Nitrophenols (NPh) are hazardous pollutants with potentially harmful health effects. Conducting polymers appear as attractive candidates to detect and degrade these compounds due to their electrocatalytic activity. However, using electrocatalytic processes to degrade the micropollutants and harnessing the energy used in this process is a new standpoint. To obtain this cooperative effect, we explored the multifunctionality of PEDOT nanotubes in energy storage and electrocatalysis of NPh. The energy involved in degradation was harnessed in a high-performance supercapacitor, by increasing the specific capacitance in almost 50% in some configurations. The presence of NPh during the charge and discharge cycles also increased the stability and durability of the PEDOT nanotubes by forming poly(aminophenols). The extension of NPh degradation was evaluated by UV–vis spectroscopy and the modified electrodes were characterized by electrochemical, vibrational spectroscopic and scanning electron microscopy techniques. By this way, this contribution presents an interesting perspective gathering the degradation of micropollutants and the energy storage devices, which are certainly two of the biggest concerns of the scientific community nowadays.

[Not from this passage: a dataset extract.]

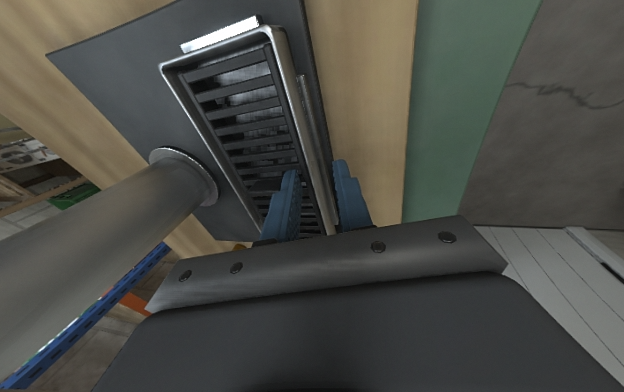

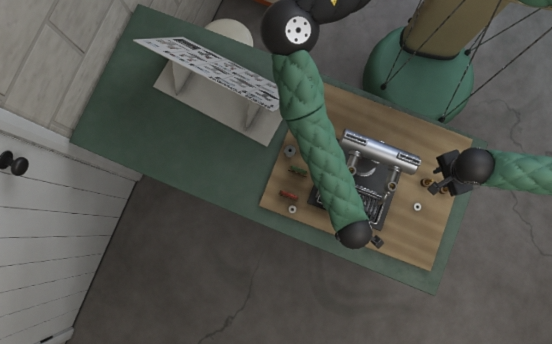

硝基苯酚（NPh）是有害污染物，对健康有潜在危害。导电聚合物由于其电催化活性而成为检测和降解这些化合物的诱人候选物。然而，使用电催化方法降解微污染物并利用该方法中使用的能量是一个新的观点。为了获得这种协同作用，我们探索了PEDOT纳米管在NPh的能量存储和电催化中的多功能性。在某些配置中，通过将比电容提高近50％，可以在高性能超级电容器中利用退化所涉及的能量。通过形成聚（氨基酚），在充电和放电周期中存在NPh也增加了PEDOT纳米管的稳定性和耐用性。NPh降解的扩展通过紫外可见光谱进行了评估，修饰的电极通过电化学，振动光谱和扫描电子显微镜技术进行了表征。通过这种方式，这一贡献提出了一个有趣的观点，收集了微污染物和能量存储设备的降解，这无疑是当今科学界关注的两个最大问题。